March 2, 2020

Learn to Communicate Well from the Start

By Amy Barr, The Lukeion Project
As online educators who can’t see students' faces or raised hands, the instructors at The Lukeion Project strongly encourage students to develop good communication skills as early as possible. The importance of learning how to express oneself accurately and persuasively is not limited to student/instructor emails. Students must start with the basic skills needed to ask for a little Latin help and develop them into the full-color palette of abilities needed for longer academic projects in upper-level classes. Students must start early as they learn how to communicate effectively. 
Communication today is all about precision and concision on one hand, and persuasive detailed expression on the other. Whether you are writing an email to your instructor, asking your coach for advice, developing a persuasive argument to win a good grade, or just texting your mom to ask for a few more hours at a friend’s house, good communication is a learned skill that takes time and attention to develop. If you are a student, here are a few suggestions for developing yourself in this area.

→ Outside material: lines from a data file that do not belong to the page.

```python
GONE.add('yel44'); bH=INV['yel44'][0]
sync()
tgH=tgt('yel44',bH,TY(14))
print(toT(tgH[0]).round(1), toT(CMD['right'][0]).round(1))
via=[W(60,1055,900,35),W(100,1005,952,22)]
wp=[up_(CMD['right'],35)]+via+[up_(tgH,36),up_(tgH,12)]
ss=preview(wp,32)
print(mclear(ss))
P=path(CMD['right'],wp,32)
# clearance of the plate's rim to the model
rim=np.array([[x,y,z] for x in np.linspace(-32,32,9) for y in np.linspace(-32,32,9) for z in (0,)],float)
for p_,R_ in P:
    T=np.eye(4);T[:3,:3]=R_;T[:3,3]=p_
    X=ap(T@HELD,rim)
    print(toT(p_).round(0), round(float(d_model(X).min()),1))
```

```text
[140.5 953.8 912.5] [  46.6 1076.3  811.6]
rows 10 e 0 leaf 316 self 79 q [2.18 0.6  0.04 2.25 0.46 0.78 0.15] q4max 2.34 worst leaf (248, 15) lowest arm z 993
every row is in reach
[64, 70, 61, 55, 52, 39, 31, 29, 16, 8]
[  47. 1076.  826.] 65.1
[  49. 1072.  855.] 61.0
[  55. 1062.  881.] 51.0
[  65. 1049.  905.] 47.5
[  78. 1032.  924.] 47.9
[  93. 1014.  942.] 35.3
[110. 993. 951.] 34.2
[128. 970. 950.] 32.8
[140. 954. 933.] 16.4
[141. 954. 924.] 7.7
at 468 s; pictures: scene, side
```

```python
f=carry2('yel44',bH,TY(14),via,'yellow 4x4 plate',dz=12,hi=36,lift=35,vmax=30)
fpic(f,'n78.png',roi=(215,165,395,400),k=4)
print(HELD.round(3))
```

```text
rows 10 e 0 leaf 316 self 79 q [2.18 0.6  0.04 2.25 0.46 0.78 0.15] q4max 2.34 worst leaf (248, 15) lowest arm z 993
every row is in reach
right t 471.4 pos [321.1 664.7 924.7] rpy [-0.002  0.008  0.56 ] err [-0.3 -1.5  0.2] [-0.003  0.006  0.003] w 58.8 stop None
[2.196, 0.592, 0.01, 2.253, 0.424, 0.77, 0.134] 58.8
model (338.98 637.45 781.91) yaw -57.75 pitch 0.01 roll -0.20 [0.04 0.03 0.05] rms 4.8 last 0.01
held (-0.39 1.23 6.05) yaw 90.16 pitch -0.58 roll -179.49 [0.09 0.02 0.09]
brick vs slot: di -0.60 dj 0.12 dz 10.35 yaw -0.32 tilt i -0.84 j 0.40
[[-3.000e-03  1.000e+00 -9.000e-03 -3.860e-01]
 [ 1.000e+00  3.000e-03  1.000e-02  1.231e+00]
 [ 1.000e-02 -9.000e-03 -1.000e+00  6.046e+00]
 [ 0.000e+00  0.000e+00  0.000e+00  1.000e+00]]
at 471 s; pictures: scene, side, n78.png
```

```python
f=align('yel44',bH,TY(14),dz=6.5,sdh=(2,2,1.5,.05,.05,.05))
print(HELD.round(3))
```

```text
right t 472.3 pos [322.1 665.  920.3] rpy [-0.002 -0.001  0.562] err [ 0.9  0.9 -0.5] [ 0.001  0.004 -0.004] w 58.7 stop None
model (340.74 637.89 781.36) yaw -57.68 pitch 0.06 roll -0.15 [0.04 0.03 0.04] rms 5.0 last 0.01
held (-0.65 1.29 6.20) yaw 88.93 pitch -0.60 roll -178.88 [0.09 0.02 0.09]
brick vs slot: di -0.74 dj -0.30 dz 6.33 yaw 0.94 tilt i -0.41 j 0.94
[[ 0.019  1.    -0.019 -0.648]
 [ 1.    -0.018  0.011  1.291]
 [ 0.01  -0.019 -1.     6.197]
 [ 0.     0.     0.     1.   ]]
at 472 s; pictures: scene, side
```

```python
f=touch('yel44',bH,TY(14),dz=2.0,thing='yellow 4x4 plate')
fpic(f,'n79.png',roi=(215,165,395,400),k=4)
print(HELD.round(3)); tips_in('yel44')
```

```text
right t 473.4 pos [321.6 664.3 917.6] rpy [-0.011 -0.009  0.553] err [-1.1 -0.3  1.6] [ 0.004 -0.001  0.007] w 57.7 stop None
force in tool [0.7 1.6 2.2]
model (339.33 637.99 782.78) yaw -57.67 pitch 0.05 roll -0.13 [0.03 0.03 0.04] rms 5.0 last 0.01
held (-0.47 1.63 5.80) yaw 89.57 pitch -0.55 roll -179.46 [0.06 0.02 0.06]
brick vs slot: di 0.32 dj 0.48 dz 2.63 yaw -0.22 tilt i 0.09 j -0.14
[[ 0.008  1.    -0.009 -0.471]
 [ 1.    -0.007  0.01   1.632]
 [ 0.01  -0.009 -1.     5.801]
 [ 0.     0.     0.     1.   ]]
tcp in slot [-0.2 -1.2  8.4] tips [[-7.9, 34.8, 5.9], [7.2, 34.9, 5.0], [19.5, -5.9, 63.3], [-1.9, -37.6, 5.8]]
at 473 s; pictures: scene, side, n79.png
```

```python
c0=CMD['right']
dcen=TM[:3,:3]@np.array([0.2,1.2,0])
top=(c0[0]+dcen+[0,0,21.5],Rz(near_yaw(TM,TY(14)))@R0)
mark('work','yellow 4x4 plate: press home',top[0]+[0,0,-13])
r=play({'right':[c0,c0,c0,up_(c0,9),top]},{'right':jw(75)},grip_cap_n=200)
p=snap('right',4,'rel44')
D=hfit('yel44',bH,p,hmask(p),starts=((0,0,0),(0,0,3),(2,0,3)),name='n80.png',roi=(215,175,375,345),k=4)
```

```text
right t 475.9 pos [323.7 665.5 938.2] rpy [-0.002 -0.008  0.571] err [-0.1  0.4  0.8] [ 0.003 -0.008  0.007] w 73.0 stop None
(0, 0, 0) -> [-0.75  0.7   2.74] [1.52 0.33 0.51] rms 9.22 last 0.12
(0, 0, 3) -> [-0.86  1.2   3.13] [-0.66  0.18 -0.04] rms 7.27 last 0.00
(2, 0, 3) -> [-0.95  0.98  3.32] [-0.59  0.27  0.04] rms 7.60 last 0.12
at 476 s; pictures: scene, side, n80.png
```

Students (not parents) should email their instructors

Sure, educators can seem scary, plus mom (or dad) are already old pros at sending emails. What’s wrong with getting your parents to fire off a fast request to the instructor? Learning how to ask questions artfully, requesting extensions persuasively, imploring a second look at a score politely, or asking for clarifications humbly, all build the basic building blocks of good communication. The failure to either provide enough precise information or to politely self-advocate may end in undesirable results. There's excellent motivation for learning how to write your instructor with skill.
Being precise, concise, and persuasive are qualities that never magically pop up on their own. They don’t just suddenly blossom when you hit a certain age. The only way you can grow comfortable with effective communication is to start with small tasks then build to bigger ones. Trial, error, and experience are key.

Students should embrace writing challenges instead of avoiding them

Ask a college professor. He or she will tell you there are two kinds of students: those who can write, and those who can’t. College professors hope you know how to write a good research paper when you walk into their classrooms. Students who come to college with these skills well in hand will find they are 75% less stressed than their classmates who arrived in class without a clue. Unequipped students will need to camp out at the writing lab in all their spare time. Well-prepared students get to focus their energies on their actual classes.
Several of our semester classes require research papers because such assignments develop critical thinking, project management, time management, plus clear, persuasive, organized, and analytical writing. Students should build their skills with emails early on but then be quite conscientious about continuing to building them (Skillful Scribbler and Muse Series) so that a student is ready to take the classes that require persuasive writing (Rhetoric) as well as research papers (Classical History or mythology)--by 10th grade or--at the very latest--11th grade. After students have been through a couple research papers, they are ready for classes like College Composition, College Research Writing, as well as our AP classes that require subject mastery plus excellent analytical writing.

Students should learn to express their ideas fully

Many of the exams that you will take at The Lukeion Project will require assigned essays. Students lose points by failing to express their answers to the prompt fully. There is no virtue in a short or vague answer. A single rambling paragraph wins few points.
Educators assign essay prompts to see if a student fully understands elements of the course such as an assigned reading passage, an epic plot, a historical event, or any of dozens of things that should be synthesized from things they read and heard. Those who answer an essay prompt vaguely or with few specific details have failed to grasp the basic expectation of an essay.
Always write as detailed and as complete a response that your exam time will allow you to write. Don’t quit early. Demonstrate your mastery and comprehension fully. Impress your readers.